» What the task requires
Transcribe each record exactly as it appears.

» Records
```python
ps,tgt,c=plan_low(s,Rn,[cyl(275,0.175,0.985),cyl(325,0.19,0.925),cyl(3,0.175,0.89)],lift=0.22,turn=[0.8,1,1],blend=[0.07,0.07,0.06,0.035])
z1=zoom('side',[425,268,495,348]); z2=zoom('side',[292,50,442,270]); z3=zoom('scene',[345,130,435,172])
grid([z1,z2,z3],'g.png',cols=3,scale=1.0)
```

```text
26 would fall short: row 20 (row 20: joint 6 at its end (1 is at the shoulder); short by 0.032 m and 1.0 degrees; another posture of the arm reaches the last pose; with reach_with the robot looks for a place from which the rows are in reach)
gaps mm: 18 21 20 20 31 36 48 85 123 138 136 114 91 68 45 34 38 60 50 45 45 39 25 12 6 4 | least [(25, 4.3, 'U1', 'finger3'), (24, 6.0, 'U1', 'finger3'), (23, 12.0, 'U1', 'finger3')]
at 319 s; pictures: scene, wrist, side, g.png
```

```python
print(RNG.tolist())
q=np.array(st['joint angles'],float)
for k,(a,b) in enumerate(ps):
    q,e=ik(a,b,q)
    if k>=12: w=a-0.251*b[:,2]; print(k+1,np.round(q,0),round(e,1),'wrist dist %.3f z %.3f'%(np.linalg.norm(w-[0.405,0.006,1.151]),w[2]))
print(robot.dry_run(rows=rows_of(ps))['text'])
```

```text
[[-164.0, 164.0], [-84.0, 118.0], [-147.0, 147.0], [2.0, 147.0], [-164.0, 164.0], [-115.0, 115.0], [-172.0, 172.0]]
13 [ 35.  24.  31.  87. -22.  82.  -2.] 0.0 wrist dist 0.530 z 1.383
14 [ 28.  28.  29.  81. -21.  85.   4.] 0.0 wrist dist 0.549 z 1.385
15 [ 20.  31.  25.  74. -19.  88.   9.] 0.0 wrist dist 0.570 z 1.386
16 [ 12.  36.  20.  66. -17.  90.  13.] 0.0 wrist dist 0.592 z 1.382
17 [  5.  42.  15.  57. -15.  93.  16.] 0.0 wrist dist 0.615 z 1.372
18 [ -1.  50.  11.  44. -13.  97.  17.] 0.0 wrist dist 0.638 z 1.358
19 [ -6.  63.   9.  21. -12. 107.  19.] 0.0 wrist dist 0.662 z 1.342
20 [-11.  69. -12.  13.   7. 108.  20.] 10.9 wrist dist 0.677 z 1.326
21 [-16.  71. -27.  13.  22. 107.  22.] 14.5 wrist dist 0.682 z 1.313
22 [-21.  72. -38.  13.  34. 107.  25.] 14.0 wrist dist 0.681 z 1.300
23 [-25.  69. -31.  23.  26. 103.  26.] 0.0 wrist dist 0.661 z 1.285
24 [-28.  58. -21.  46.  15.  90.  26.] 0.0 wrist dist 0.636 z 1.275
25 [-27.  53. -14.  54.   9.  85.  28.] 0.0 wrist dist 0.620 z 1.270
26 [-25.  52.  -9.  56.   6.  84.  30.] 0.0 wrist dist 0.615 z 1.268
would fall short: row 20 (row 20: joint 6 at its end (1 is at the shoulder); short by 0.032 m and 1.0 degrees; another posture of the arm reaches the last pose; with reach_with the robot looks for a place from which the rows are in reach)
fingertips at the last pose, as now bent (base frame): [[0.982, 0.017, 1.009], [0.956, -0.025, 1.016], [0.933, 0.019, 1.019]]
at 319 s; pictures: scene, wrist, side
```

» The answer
```python
ps,tgt,c=plan_low(s,Rn,[cyl(275,0.175,0.985),cyl(325,0.19,0.925),cyl(3,0.175,0.89)],lift=0.22,turn=[0.8,1,1],blend=[0.07,0.07,0.06,0.035])
z1=zoom('side',[425,268,495,348]); z2=zoom('side',[292,50,442,270]); z3=zoom('scene',[345,130,435,172])
grid([z1,z2,z3],'g.png',cols=3,scale=1.0)
```

```text
26 would fall short: row 20 (row 20: joint 6 at its end (1 is at the shoulder); short by 0.032 m and 1.0 degrees; another posture of the arm reaches the last pose; with reach_with the robot looks for a place from which the rows are in reach)
gaps mm: 18 21 20 20 31 36 48 85 123 138 136 114 91 68 45 34 38 60 50 45 45 39 25 12 6 4 | least [(25, 4.3, 'U1', 'finger3'), (24, 6.0, 'U1', 'finger3'), (23, 12.0, 'U1', 'finger3')]
at 319 s; pictures: scene, wrist, side, g.png
```

```python
print(RNG.tolist())
q=np.array(st['joint angles'],float)
for k,(a,b) in enumerate(ps):
    q,e=ik(a,b,q)
    if k>=12: w=a-0.251*b[:,2]; print(k+1,np.round(q,0),round(e,1),'wrist dist %.3f z %.3f'%(np.linalg.norm(w-[0.405,0.006,1.151]),w[2]))
print(robot.dry_run(rows=rows_of(ps))['text'])
```

```text
[[-164.0, 164.0], [-84.0, 118.0], [-147.0, 147.0], [2.0, 147.0], [-164.0, 164.0], [-115.0, 115.0], [-172.0, 172.0]]
13 [ 35.  24.  31.  87. -22.  82.  -2.] 0.0 wrist dist 0.530 z 1.383
14 [ 28.  28.  29.  81. -21.  85.   4.] 0.0 wrist dist 0.549 z 1.385
15 [ 20.  31.  25.  74. -19.  88.   9.] 0.0 wrist dist 0.570 z 1.386
16 [ 12.  36.  20.  66. -17.  90.  13.] 0.0 wrist dist 0.592 z 1.382
17 [  5.  42.  15.  57. -15.  93.  16.] 0.0 wrist dist 0.615 z 1.372
18 [ -1.  50.  11.  44. -13.  97.  17.] 0.0 wrist dist 0.638 z 1.358
19 [ -6.  63.   9.  21. -12. 107.  19.] 0.0 wrist dist 0.662 z 1.342
20 [-11.  69. -12.  13.   7. 108.  20.] 10.9 wrist dist 0.677 z 1.326
21 [-16.  71. -27.  13.  22. 107.  22.] 14.5 wrist dist 0.682 z 1.313
22 [-21.  72. -38.  13.  34. 107.  25.] 14.0 wrist dist 0.681 z 1.300
23 [-25.  69. -31.  23.  26. 103.  26.] 0.0 wrist dist 0.661 z 1.285
24 [-28.  58. -21.  46.  15.  90.  26.] 0.0 wrist dist 0.636 z 1.275
25 [-27.  53. -14.  54.   9.  85.  28.] 0.0 wrist dist 0.620 z 1.270
26 [-25.  52.  -9.  56.   6.  84.  30.] 0.0 wrist dist 0.615 z 1.268
would fall short: row 20 (row 20: joint 6 at its end (1 is at the shoulder); short by 0.032 m and 1.0 degrees; another posture of the arm reaches the last pose; with reach_with the robot looks for a place from which the rows are in reach)
fingertips at the last pose, as now bent (base frame): [[0.982, 0.017, 1.009], [0.956, -0.025, 1.016], [0.933, 0.019, 1.019]]
at 319 s; pictures: scene, wrist, side
```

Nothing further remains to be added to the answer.